The Daily Telegraph reported on 27 April that government computers had been used to maliciously alter articles about prominent people, including falsifying the death of television sports presenter Des Lynam. Other public figures targeted include Michael Grade and Chris Evans. On the same day, The Herald in Glasgow reported that the articles for Clydebank and Barlanark, had been vandalized by government computers. Also that day, the National Post reported that a government computer had also targeted the page about Canadian author David Gilmour, which was vandalized to describe him as a "misogynist, homophobe [and] racist".

On 29 April, the BBC reported the results of its investigation into the edits carried out by computers using the two IP addresses. It found more than one hundred edits that it categorised as "inappropriate editing, vandalism and deletion". The BBC gave no time scale for these edits but did reveal that edits were made in 2005 and 2006 and that "several of the offensive messages were made prior to the government IP addresses being disclosed in 2008".
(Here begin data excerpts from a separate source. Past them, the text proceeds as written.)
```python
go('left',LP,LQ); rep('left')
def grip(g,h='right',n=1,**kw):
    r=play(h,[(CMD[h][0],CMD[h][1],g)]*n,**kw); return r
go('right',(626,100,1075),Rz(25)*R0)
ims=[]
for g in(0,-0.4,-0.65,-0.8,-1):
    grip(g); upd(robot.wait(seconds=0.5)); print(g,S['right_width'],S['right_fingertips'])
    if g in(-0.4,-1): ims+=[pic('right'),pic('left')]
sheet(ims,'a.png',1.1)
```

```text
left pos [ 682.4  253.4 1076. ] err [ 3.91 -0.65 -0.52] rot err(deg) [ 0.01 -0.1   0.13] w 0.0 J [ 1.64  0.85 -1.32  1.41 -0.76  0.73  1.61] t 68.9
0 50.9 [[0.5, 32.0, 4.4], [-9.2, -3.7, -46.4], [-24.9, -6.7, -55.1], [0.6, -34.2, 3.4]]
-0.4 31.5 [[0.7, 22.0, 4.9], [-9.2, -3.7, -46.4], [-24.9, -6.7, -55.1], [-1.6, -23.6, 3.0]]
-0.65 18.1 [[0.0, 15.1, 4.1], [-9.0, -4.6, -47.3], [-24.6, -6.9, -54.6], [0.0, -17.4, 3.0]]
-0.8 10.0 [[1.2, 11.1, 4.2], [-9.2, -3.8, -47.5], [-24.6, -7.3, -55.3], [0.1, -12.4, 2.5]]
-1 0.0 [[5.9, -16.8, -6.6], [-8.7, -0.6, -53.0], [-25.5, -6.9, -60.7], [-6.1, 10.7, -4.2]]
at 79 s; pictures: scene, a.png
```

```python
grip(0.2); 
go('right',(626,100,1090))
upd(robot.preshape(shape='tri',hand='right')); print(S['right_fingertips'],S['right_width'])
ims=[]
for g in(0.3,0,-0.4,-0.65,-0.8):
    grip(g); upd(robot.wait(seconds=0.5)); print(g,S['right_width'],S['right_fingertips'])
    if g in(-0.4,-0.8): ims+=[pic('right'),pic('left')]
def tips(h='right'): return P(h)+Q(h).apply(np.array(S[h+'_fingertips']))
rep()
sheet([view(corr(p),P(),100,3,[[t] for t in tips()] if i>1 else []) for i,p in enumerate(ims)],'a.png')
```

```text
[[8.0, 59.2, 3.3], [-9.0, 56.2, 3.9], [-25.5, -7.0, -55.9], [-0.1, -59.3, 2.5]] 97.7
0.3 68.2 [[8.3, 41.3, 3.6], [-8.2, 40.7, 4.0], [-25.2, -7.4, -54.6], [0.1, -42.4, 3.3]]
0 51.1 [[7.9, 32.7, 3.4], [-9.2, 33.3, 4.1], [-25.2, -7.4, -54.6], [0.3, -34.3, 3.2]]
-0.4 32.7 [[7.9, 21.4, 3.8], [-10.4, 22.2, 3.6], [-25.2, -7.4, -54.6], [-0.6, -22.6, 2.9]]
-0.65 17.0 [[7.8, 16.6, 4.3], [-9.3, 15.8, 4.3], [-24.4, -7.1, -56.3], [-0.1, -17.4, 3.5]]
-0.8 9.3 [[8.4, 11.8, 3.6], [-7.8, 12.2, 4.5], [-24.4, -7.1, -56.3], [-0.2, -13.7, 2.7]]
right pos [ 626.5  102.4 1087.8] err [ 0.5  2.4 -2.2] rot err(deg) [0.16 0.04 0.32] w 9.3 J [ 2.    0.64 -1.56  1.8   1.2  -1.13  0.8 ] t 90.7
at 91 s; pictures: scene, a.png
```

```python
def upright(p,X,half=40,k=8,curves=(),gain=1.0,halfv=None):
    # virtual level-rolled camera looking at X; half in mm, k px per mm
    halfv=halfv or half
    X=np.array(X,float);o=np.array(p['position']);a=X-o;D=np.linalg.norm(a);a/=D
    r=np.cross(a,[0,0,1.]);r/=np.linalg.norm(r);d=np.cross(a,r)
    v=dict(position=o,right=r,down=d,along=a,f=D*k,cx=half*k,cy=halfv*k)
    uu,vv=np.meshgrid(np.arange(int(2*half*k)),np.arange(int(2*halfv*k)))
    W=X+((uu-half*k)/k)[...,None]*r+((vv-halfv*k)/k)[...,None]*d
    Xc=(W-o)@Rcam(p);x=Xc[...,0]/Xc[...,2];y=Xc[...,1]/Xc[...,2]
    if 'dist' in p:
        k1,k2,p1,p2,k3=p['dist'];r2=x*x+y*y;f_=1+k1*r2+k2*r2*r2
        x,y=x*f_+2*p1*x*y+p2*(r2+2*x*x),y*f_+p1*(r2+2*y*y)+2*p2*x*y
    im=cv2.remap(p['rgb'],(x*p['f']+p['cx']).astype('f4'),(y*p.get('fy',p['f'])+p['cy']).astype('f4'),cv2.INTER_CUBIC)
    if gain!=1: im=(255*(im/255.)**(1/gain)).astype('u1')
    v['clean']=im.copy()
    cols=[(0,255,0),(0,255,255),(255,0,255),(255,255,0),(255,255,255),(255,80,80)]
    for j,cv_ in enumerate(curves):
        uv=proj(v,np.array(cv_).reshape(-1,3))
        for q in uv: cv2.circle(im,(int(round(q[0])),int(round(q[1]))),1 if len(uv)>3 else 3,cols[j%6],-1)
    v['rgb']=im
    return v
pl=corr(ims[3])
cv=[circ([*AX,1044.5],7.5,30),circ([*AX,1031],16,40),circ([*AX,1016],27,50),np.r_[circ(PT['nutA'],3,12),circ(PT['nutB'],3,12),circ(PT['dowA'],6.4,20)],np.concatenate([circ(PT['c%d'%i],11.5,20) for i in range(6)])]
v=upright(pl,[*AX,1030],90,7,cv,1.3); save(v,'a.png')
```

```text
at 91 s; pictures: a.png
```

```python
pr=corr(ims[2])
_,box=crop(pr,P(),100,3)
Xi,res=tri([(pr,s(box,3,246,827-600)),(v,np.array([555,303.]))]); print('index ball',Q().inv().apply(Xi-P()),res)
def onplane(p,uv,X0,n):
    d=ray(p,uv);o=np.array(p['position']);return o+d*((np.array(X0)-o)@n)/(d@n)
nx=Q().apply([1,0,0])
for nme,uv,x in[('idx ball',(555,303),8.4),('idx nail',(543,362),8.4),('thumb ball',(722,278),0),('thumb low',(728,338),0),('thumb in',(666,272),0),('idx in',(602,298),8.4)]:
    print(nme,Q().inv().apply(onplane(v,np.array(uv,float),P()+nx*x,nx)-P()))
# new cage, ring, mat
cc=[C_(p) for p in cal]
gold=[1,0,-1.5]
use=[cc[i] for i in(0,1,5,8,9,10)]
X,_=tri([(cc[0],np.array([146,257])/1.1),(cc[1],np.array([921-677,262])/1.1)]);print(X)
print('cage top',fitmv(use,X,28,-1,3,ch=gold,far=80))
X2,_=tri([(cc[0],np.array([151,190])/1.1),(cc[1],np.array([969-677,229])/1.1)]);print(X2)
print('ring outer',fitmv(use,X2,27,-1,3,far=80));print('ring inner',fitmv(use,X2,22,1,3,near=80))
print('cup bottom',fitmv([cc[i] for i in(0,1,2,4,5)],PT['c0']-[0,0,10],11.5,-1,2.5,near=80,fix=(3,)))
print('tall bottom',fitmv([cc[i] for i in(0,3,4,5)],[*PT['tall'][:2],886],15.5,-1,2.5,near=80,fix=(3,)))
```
In October 2006, a change to the veil article included the phrase "all Muslims are terrorists"; this was removed six minutes later. Also highlighted was the removal of details, in October 2005, of the controversy regarding flat purchases by Cherie Blair. Other edits mentioned by the BBC were the editing of the 7 July 2005 London bombings article to add conspiracy theories; and the vandalism, usually with insults and sometimes with page blanking, of the Tony Blair, Richard Littlejohn, Jamie Oliver, Libertines, Wayne Rooney, Christopher Byrne, Peter Levy and Arsène Wenger articles.

Regarding the edits, while stating that the vandalism was appalling, a spokesman for Wikimedia UK pointed out that, "Edits of this nature are removed very quickly by the volunteers who write and edit Wikipedia, often in a matter of minutes." He also expanded on the nature of the editing process, saying "Wikipedia is the encyclopaedia that anyone can edit. This openness has led to an enormous reference work of great value. While vandalism does occasionally happen we are grateful to the many thousands of volunteers who write, edit and organise the content."

==Reactions==
Jon Davies, chief executive of Wikimedia UK, said he was "appalled by such vandalism" but added that, "In this case, none of the offensive comments were up for more than a couple of hours, and most were removed in a few minutes."

The Cabinet Office described the edits in question as "sickening". "The behaviour is in complete contravention of the Civil Service Code. It is entirely unacceptable," they added.

Sheila Coleman of the Hillsborough Justice Campaign called the edits "absolutely disgusting" and said the relatives of the Hillsborough disaster victims would demand a formal inquiry.

A critic of Wikipedia, Nigel Scott, writing in Spiked, sought to place the incident in the context of what he sees as Wikipedia's structural flaws, saying, "Wikipedia is not blameless in this. It allows misinformation to flourish and provides it with a cloak of respectability. It is under-resourced and is unable to police itself adequately." However, the main focus of his argument was other Wikipedia controversies, including the creation of the Bicholim conflict article, accusations of editing on behalf of Chuka Umunna and the Wiki-PR editing of Wikipedia.

==Result of the investigation==
From May to June 2014, Wikipediocracy, a website critical of Wikipedia, and The Daily Telegraph identified the culprit behind the offending edits to Wikipedia. Using the results of the investigation published in the Telegraph, the UK government identified and took action against the suspect. In June 2014, an unnamed 24-year-old civil servant, who was born in London but lived in Liverpool, was sacked for posting offensive comments about the disaster on Wikipedia. After the sacking, the United Kingdom government issued new rules for its civil servants with regard to editing Wikipedia. The guidelines include the statement that anyone making inappropriate edits will be disciplined.